China has built a massive global database for hybrid warfare – 2.4 million individuals under surveillance

Chinese tech firm Zhenhua has built a database of 2.4 million individuals for intelligence operations are significant though unsurprising. Files on senior politicians and their families among those stored as part of worldwide intelligence collection operation.

A major international media investigation has revealed that a technology firm linked to the Chinese Communist Party has created and mined a global database of 2.4 million individuals – many of them political leaders, scientists, journalists and others in positions of influence – based on their online presence in order to monitor them and their networks, according to The Diplomat.

Among the names on the list there is UK prime Minister Boris Johnson, the British Royal family, forme Italian PMs Silvio Berlusconi and Enrico Letta, military officers, celebrities, judges and businessmen.

Information collected includes dates of birth, addresses, marital status, along with photographs, political associations, relatives and social media IDs.

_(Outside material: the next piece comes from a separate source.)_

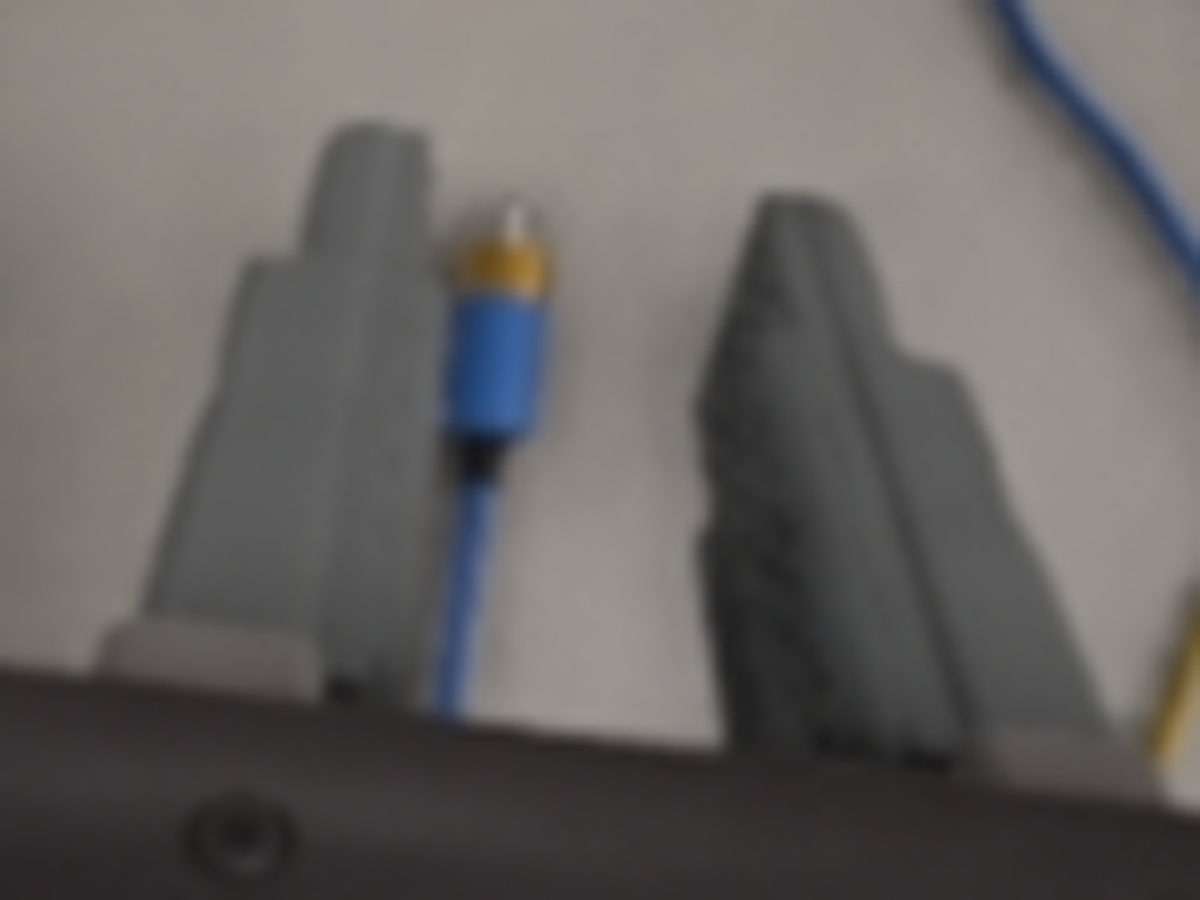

It collates Twitter, Facebook, LinkedIn, Instagram and even TikTok accounts, as well as news stories, criminal records and corporate misdemeanours. While much of the information has been “scraped” from open-source material, some profiles have information which appears to have been sourced from confidential bank records, job applications and psychological profiles, ABC Australia reports.

The database has been shared with an international consortium of media outlets in the US, Canada, United Kingdom, Italy, Germany and Australia.

The CCP and China’s Ministry of State Security has long compiled country-by-country information about foreign economic and political elites, and foreigners who had lived in China for any period, said to The Guardian Anne-Marie Brady, a veteran China researcher and professor at the University of Canterbury in Christchurch, New Zealand. “I’ve seen whole books outlining the careers and political views of US China experts,” Brady added. “But what is unusual about this discovery is the use of big data and outsourcing to a private company.”